Nachrichten

8. Juli 2020 | Kommentar der Woche | 

Michael Maas: Keine Angst vor der Wahrheit


Brücke (Foto: pixabay.com)

Kommentar der Woche: Keine Angst vor der Wahrheit

Dir. Michael Maas | Freiburg ZfB (Foto: basis-online.net)

Dir. Michael Maas | Freiburg ZfB (Foto: basis-online.net)

 

 

 

08.07.2020

Michael Maas

Keine Angst vor der Wahrheit

Denkmalstürzen ist zurzeit angesagt. Das kam mir als erstes in den Sinn, als ich die Überschrift las, dass dem Gründer der Schönstatt-Bewegung Pater Josef Kentenich Machtmissbrauch und sogar sexueller Missbrauch an (zumindest) einer Marienschwester angelastet wird.

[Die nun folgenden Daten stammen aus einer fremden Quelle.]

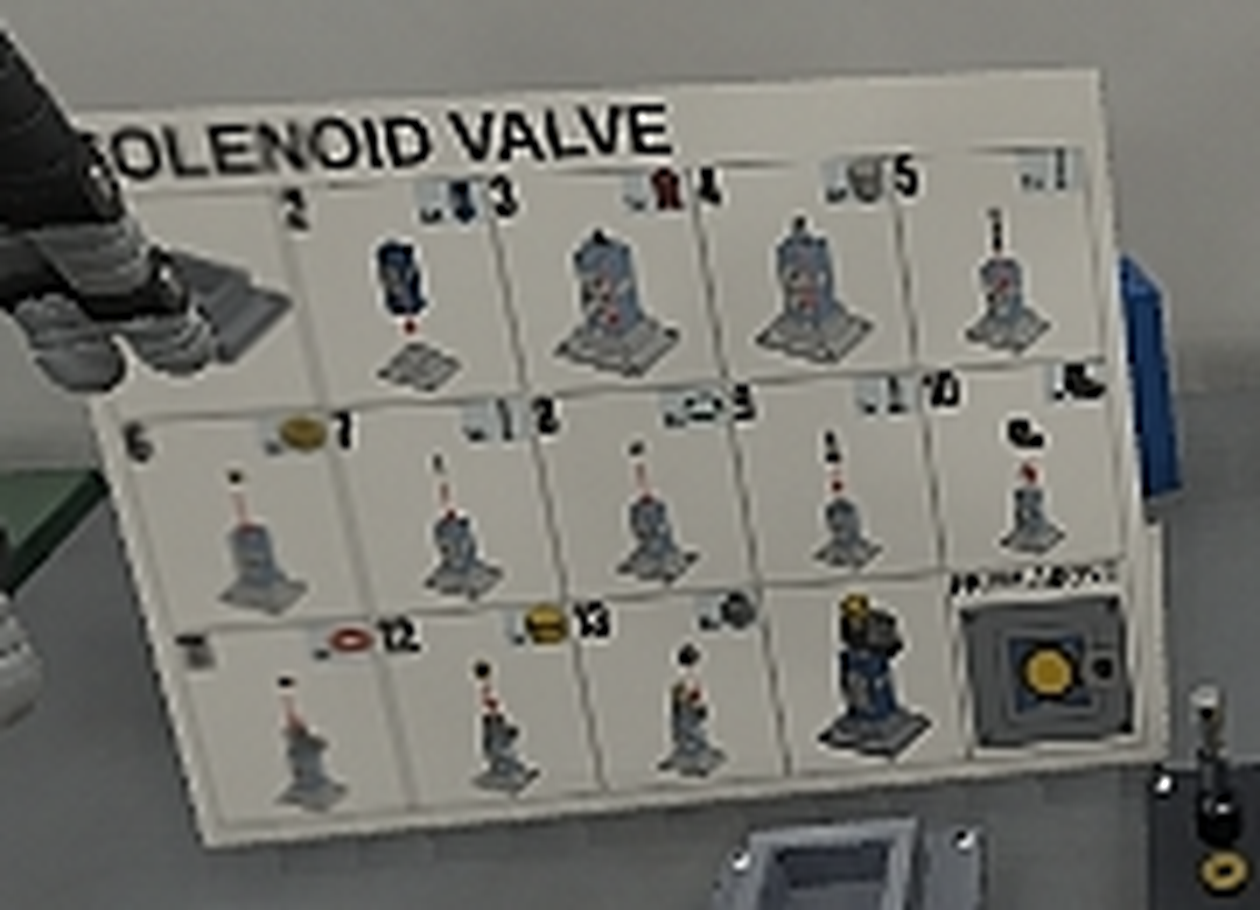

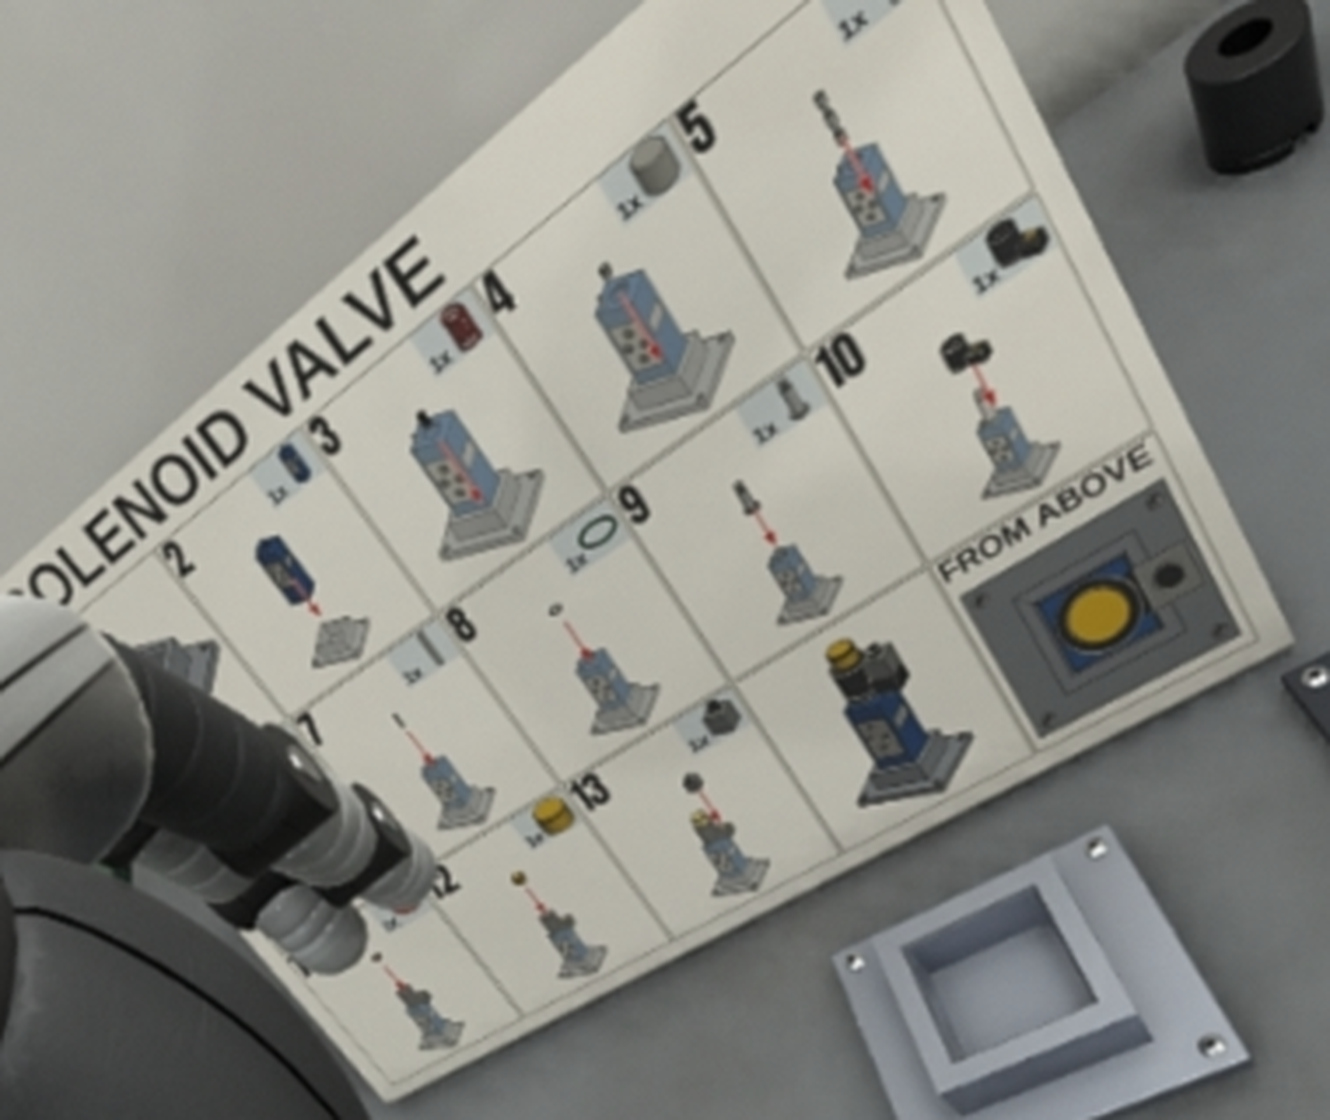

Als zweites dachte ich an das Wort „Schlagzeile“. Denn ja, das war für mich ein Schlag, was da so schwarz auf weiß in meinem Laptop zu lesen war. Wir haben ja in der Kirche in den letzten Jahren gelernt, mit schlechten Nachrichten aller Art umzugehen; aber das fand ich dann doch heftig. Es stand so unhinterfragbar da. In den Archiven des Vatikans lägen die Unterlagen, aus denen das hervorgehe, so heißt es in dem Artikel der Tagespost. Daran gäbe es nichts zu deuteln. Jetzt käme eben alles ans Licht, nachdem der Vatikan das Archiv aus der Zeit von Papst Pius XII. geöffnet habe.

Würde für mich nun alles zusammenstürzen, was mein Leben bisher ausgemacht hat? Denn was und wer ich geworden bin, habe ich im Wesentlichen Schönstatt zu verdanken. Meine Charakterbildung als Jugendlicher habe ich dort erfahren. Meine Berufung zum Priester habe ich in Schönstatt gefunden. Mein Leben jetzt als Diözesanpriester könnte ich mir nicht vorstellen, ohne die Gemeinschaft der Mitbrüder in der Schönstattbewegung. Und es sähe auch anders aus ohne die vielen Gläubigen in den Gliederungen Schönstatts, die – von der SMJ (Schönstatt-Mannesjugend) über die Familien bis hin zur Gottesdienstgemeinschaft am Heiligtum in Merzhausen – auch durch ihr Gebet und ihren Glauben meinen Glauben mitprägen und weiterführen. Ist das nun alles in Frage gestellt?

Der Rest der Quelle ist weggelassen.